Sebagai warga asli Dusun Butuh, Mintari pernah merantau ke luar daerah dan menjalankan berbagai profesi mulai dari kerja di tambang pasir Merapi hingga bekerja sebagai kuli di proyek pembangunan.
Saat kembali ke kampung halamannya, ia sempat menjadi seorang petani. Kini ia menikmati hari tuanya sembari menghirup udara Dusun Butuh yang masih segar.
Sekarang saya sudah sepuh. Ganti anak saya yang bertani,” ujar Mintari.
Dengan segala potensi yang dimilikinya, Bank Rakyat Indonesia (BRI) ingin membangun ekosistem usaha di Dusun Butuh.

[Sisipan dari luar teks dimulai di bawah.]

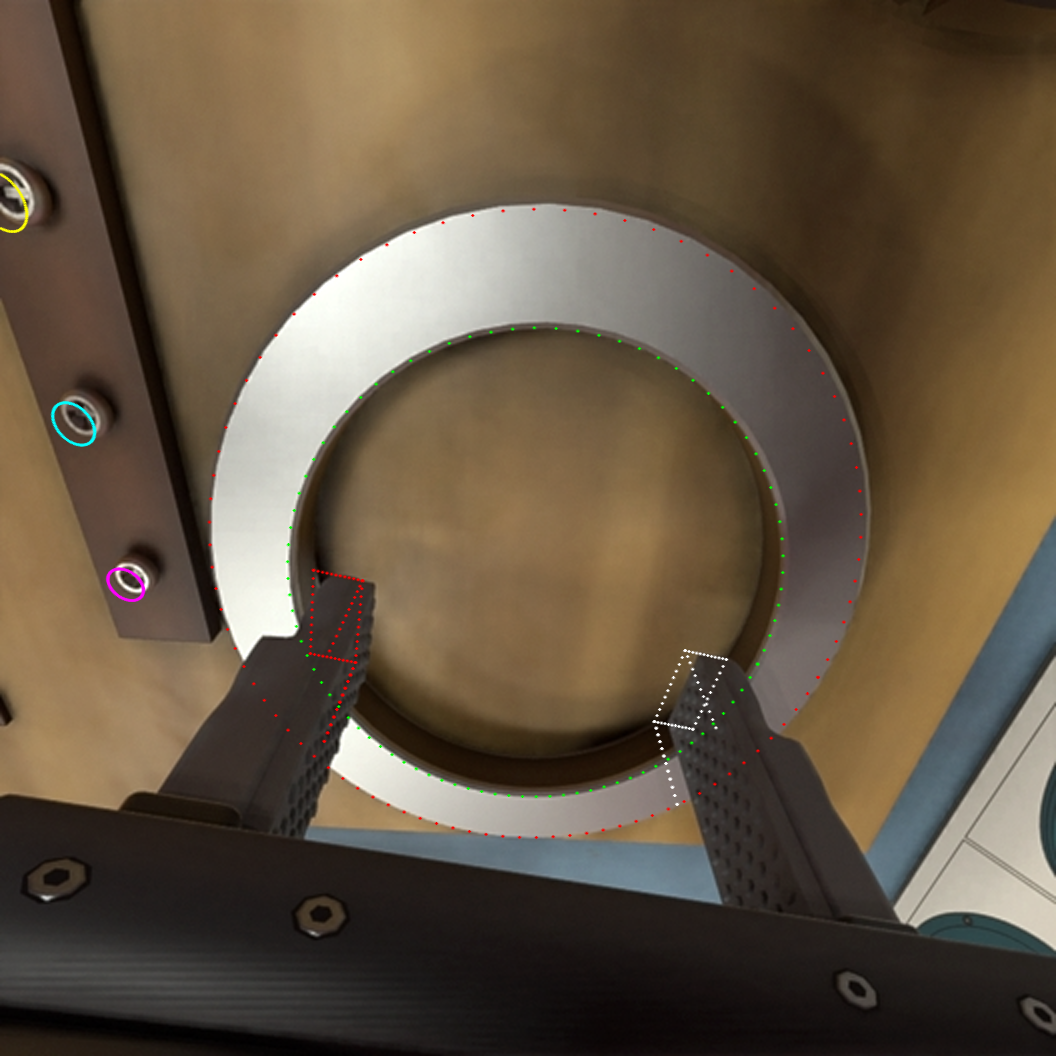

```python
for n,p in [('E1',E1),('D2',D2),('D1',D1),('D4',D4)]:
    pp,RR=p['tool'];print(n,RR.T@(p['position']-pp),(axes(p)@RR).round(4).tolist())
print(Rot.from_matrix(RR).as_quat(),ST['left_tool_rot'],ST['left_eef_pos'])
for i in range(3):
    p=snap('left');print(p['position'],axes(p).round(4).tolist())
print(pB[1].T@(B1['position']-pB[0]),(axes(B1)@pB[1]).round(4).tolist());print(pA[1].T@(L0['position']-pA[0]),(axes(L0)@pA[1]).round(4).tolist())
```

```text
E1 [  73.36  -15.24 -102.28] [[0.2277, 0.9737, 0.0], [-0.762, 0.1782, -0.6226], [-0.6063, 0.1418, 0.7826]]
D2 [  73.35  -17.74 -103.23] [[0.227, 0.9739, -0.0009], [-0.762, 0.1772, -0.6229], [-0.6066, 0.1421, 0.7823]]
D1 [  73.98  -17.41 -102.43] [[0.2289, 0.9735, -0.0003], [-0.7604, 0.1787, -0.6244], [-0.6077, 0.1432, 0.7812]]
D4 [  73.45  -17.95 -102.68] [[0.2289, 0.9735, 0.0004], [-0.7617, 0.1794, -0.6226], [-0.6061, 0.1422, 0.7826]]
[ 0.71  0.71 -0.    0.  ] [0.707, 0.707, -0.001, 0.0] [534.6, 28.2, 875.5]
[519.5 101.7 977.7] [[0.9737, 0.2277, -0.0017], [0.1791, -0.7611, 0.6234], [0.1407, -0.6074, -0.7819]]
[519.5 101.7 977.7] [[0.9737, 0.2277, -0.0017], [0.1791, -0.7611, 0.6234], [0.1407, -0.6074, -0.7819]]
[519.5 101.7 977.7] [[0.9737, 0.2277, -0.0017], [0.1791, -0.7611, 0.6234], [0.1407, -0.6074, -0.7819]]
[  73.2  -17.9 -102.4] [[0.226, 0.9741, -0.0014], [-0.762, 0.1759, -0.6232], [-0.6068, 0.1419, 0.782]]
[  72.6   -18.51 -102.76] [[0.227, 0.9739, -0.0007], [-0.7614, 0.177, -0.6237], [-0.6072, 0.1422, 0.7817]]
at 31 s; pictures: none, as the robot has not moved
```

Melalui program Coorporate Social Responsibility (CSR), BRI mengeluarkan anggaran sebesar Rp1,5 miliar agar ekosistem usaha dan pariwisata di Dusun Butuh makin berkembang.
“Masyarakat di Dusun Butuh itu kompak mau diajak maju. Potensi wisata di sana juga bagus banget. Jadi kita tak ragu untuk support mereka,” kata CEO BRI Regional Office Yogyakarta, John Sarjono, saat ditemui Merdeka.com di kantornya pada Selasa (23/4).
Foto 1: Gapura di jalan masuk menuju Dusun Butuh. Dari sini, Nepal Van Java masih berjarak 6 km
Foto 2: Jalanan gang sempit yang membelah perkampungan warga di Dusun Butuh
Foto 3: Jembatan kaca, salah satu spot selfie di Dusun Butuh yang berada di atas sebuah sungai kecil.
Foto 4: Salah satu pemandangan unik di kampung Nepal Van Java. Toilet umum dengan latar belakang air terjun.
Foto 5: Dua orang warga yang sedang bersantai di atap rumah, sembari melihat pemandangan dari ketinggian.
Foto 6: Petani kentang di Dusun Butuh, siap memasarkan hasil panen mereka.
Foto 7: Sekelompok anak tampak sedang bermain di sebuah sungai kecil yang membelah kawasan perkampungan Nepal Van Java
Foto 8: Masjid Baitut Taqwa, masjid terbesar di kawasan wisata Nepal Van Java.
Foto 9: Salah satu warung kopi Nepal Van Java. Di sini, penjual menjajakan makanan dan minuman dengan harga terjangkau bagi wisatawan.
Foto 10: Toko kelontong sekaligus menjadi satu-satunya Agen BRILink di Dusun Butuh. Ada 600-700 transaksi dalam sebulan di Agen BRILink ini.
Foto 11: Salah satu spot favorit melihat pemandangan rumah-rumah di Dusun Butuh dari ketinggian.
Foto 12: Salah satu foto booth tulisan "Nepal Van Java" yang menjadi salah satu Desa Wisata BRILian di Indonesia.